When you unpack it all, human beings have more in common with each other than we have separating us. But sometimes it's hard to remember that.
Two weeks ago we took another step toward that commonality. Ontario passed Bill 33, an act to amend the Human Rights Code with respect to gender identity and expression. This would protect transsexual and transgender persons. And I'm overjoyed.
Not only is it wrong to discriminate against trans people, but it's now illegal, a fact that sends a clear message to employers, landlords, restaurant owners and gyms that they can never say, "We don't serve, hire or rent to people like you." It tells the trans community that we are included, that we are valued.
Of course, there are still people who don't get it yet, but we hope to surround them with positive, supportive messages. The issue is, we look different, we sound different. Our body image doesn't always express who we think we are inside, and sometimes people see us as different.
Imagine me on the telephone, for example. I've been refused credit card validation, had trouble activating accounts and dealing with student loans - those at the other end of the line don't believe I'm Susan because of my deep voice. I have to be more patient, but it wears me down.
When I do radio interviews, I listen to my voice and wish I sounded different. I wish had a different body. You never know how people are interpreting your self-presention. But I have to make the best of what I've got; too bad not everyone sees it that way.
Still, I'm one of the lucky ones. There's a high rate of attempted suicide in our community, 70 to 80 per cent, and it's a miracle that many of us even grow up. Some don't make it; others end up in mental institutions or the justice system.
That's where the Human Rights Code amendment comes in. I was in the Eaton Centre last week, standing in a long lineup in the women's washroom. People sometimes look at me like I didn't belong there; it's a common experience. And I said to myself, "The state says I belong here."' It's a subliminal message: the Ontario Legislature says indeed I do deserve to be in this washroom or anywhere else for that matter. That's a powerful feeling.

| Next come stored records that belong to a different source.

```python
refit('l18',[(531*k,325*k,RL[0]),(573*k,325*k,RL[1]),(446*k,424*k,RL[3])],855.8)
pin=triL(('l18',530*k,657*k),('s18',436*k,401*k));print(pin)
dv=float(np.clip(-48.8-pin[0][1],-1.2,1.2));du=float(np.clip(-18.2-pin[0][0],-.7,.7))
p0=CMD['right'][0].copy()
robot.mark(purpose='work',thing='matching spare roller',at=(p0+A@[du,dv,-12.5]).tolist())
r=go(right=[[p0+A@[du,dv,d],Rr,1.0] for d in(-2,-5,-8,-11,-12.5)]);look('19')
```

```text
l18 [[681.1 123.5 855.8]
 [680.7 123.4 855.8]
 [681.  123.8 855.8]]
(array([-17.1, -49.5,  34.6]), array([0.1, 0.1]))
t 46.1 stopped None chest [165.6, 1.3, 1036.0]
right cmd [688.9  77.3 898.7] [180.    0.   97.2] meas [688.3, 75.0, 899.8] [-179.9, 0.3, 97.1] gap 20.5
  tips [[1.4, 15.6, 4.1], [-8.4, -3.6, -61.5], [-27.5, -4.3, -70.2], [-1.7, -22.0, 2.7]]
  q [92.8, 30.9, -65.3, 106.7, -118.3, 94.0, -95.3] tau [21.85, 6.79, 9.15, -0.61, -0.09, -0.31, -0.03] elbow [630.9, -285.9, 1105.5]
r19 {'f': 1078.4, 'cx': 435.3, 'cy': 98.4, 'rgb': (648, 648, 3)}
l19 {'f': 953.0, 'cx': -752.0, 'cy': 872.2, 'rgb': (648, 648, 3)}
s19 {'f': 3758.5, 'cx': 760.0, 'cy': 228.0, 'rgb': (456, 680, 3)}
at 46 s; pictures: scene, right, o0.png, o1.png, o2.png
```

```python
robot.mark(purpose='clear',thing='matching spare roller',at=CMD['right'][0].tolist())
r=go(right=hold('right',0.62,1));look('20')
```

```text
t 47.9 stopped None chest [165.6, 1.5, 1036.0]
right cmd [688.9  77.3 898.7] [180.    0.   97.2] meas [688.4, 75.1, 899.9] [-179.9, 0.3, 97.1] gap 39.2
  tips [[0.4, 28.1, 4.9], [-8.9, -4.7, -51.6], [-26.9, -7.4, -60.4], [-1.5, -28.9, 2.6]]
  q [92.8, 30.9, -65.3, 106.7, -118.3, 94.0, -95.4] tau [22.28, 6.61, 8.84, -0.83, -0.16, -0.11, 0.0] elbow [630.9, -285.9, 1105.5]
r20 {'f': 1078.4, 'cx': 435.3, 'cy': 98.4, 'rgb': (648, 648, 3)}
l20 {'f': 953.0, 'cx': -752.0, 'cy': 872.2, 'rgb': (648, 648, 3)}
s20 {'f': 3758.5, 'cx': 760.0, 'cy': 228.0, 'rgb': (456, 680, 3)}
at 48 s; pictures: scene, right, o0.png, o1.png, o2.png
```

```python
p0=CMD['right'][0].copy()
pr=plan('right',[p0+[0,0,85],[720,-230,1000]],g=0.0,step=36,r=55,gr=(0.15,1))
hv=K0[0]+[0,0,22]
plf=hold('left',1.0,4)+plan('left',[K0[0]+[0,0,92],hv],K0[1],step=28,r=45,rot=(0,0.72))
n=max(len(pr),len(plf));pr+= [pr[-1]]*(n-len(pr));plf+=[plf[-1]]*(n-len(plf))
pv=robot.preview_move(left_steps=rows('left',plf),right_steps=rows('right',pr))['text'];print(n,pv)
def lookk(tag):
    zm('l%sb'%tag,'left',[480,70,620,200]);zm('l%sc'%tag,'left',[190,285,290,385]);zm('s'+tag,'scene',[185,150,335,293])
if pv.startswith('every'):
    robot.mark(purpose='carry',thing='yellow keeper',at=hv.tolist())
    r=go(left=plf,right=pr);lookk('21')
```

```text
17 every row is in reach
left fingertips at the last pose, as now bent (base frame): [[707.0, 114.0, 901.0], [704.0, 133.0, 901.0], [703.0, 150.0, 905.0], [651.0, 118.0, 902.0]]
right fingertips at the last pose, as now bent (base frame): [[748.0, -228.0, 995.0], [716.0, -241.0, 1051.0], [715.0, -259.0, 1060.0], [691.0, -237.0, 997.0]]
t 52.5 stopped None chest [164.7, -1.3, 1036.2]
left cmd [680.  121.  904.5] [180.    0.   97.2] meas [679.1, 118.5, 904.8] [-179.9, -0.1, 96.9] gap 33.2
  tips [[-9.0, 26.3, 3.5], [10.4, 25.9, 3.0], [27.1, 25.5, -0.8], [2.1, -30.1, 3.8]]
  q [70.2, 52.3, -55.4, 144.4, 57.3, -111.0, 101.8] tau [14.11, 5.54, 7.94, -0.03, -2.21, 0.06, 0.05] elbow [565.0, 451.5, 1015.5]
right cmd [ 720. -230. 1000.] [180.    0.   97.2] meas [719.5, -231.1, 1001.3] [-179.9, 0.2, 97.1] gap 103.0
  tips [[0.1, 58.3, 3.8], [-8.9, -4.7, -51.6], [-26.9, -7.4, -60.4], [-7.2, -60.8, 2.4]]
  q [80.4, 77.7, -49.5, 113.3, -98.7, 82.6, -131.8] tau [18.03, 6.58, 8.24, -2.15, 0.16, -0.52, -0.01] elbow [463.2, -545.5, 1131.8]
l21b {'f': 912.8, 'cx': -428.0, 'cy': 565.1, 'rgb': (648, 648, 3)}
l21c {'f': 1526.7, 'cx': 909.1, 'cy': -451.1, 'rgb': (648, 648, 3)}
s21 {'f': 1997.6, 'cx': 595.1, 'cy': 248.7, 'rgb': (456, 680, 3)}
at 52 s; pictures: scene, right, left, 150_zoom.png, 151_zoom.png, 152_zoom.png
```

Everyone has a difficult story, and because we had some losses in the community, among them a high-profile organizer who came from near the street and struggled, I think maybe I need to be a little more honest about my own background and history.
So here it is: I was a lost soul. As a child in a military family that moved around a lot, I felt a sense of loss and detachment. I ran away from home when I was a teen, was homeless for 10 years and had an alcohol problem. I really checked out. It was very hard for me to come to terms with who I was. I felt ashamed, I felt guilty, and it took me until middle age to come to terms with being my authentic self.
Fifteen years ago I got off the street with the support of the Parkdale Community Centre, received the Courage To Come Back Award from the Centre for Addiction and Mental Health and studied public policy and adminisration at York U.
Watching people who come out later in life and who have had traumatic experiences gives me humility and makes me realize we are all kids just trying to get through life. The more I live, the more oppression I observe and injustice I experience, the more I want to help make the neighbourhood a little more caring. The message I'm sending to trans people, and to all who experience hardship, is that there is hope. Sometimes things get better.
To celebrate the passage of Bill 33, I made a rare visit to the Metropolitan Community Church. It was Father's Day, and because my relationship with my father was so very, very negative, I was feeling mixed emotions, vacillating between joy and sadness.
When I went for the benediction, the person officiating told me: "You are blessed and you are loved." Wow, I thought, I'm blessed and loved. And thanks to the Ontario Legislature, I'm protected.
Susan Gapka is an organizer with the Trans Lobby Group, a housing activist and a former candidate for city council.